Recientes informes oficiales hablan de 37.000 venezolanos que cruzan la frontera cada día para conseguir comida, medicinas o un trabajillo informal
Pasado el puente todo vuelve a ser ruido y desorden. Familias desorientadas tratan de entender adónde ir; otros buscan sombra para descargar. Sin información ni quién los guíe, se ven acosados por autobuses, vendedores de tarjetas SIM, pasajes a Cúcuta, Guayaquil, Lima o Bogotá. Todo se convierte en una plaza de mercado improvisada, agobiada por el calor y rodeada de una mezcla de tristeza y esperanza. Esta es La Parada donde todo termina y vuelve a empezar.
«Se compra pelo… se compra pelo», grita un joven venezolano mientras se acerca a las mujeres que llegan con su melena escurrida después de horas de viaje. Este es un lucrativo negocio con el que muchas consiguen dinero para vivir unos días: las melenas de pelo sano, sin teñir y largos son oro para los fabricantes de extensiones, esos postizos por los que en Colombia o Europa pagan una fortuna. Pero aquí no hay tiempo para la vanidad: son 150.000 pesos (40 euros) por una buena coleta.
Cortar con el pasado no es fácil. Otros prefieren ir hasta el local de compraventa de joyas a ver qué logran. José Alvarado, venezolano de Maracay instalado en Colombia desde hace dos años, sabe cuánto les cuesta. «Aquí muchos lloran cuando venden sus prendas», dice mientras limpia una argolla sobre una mesa con lupas, disolventes y lijas para comprobar la calidad de lo que tiene en sus manos. Es rápido con la calculadora, pero la mujer se toma un tiempo antes de decidir. Finalmente acepta 100.000 pesos por su anillo de oro salpicado de piedras semipreciosas, 30 euros en total. Afuera, detrás de la puerta blindada, otros esperan para poder entrar.
Atrapados en la ciudad
Los que se quedan en Cúcuta aprenden rápidamente el coste de la vida. Si van de paso, hay albergues para 48 horas, con cama limpia, baño y comida, como el Centro Transitorio que administra la Cruz Roja. Pero otros quedan atrapados en la ciudad: 1.000 pesos por una ducha, otros 10.000 por noche en habitación compartida con tres personas más. Por eso se instalan en plazas y parques, generando rechazo y sensación de inseguridad.

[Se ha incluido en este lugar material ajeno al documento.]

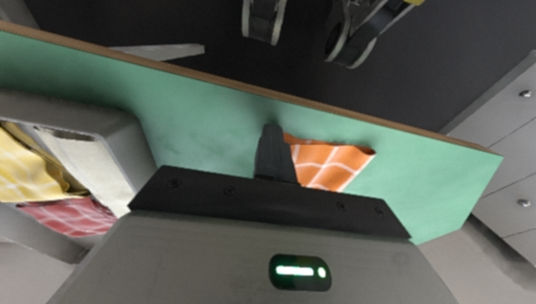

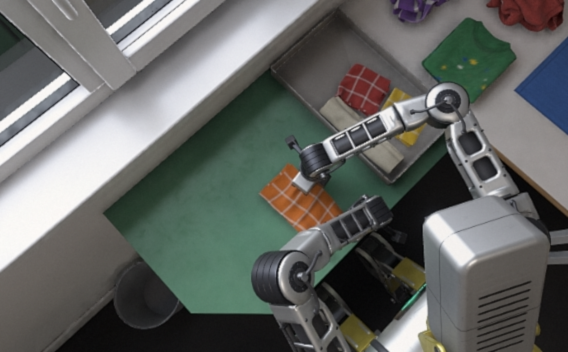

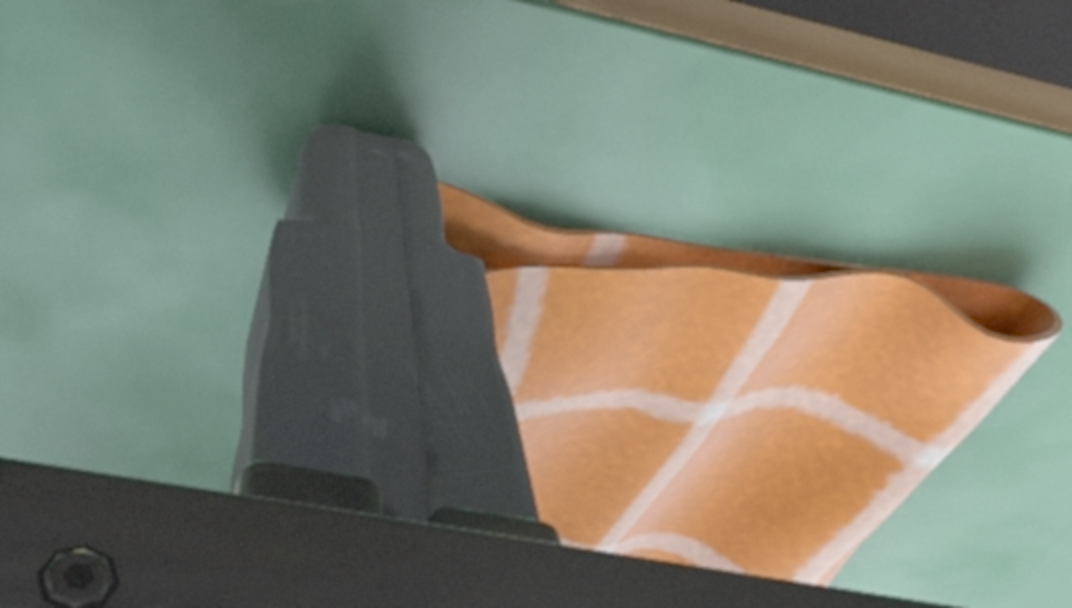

El padre José David Caña conoce bien las necesidades de los que llegan a Cúcuta. Hace un año, «a lo gamín, sin pedir permisos», dice riendo, abrió el albergue Divina Providencia, famoso por dar desayuno y almuerzo a los venezolanos. El día en que sirvió 3.000 raciones en una sola jornada entendió que la crisis en la frontera estaba desbordada y tomó la decisión de poner orden en la casa. Hoy atiende prioritariamente a mil personas, entre niños, mujeres embarazadas y ancianos.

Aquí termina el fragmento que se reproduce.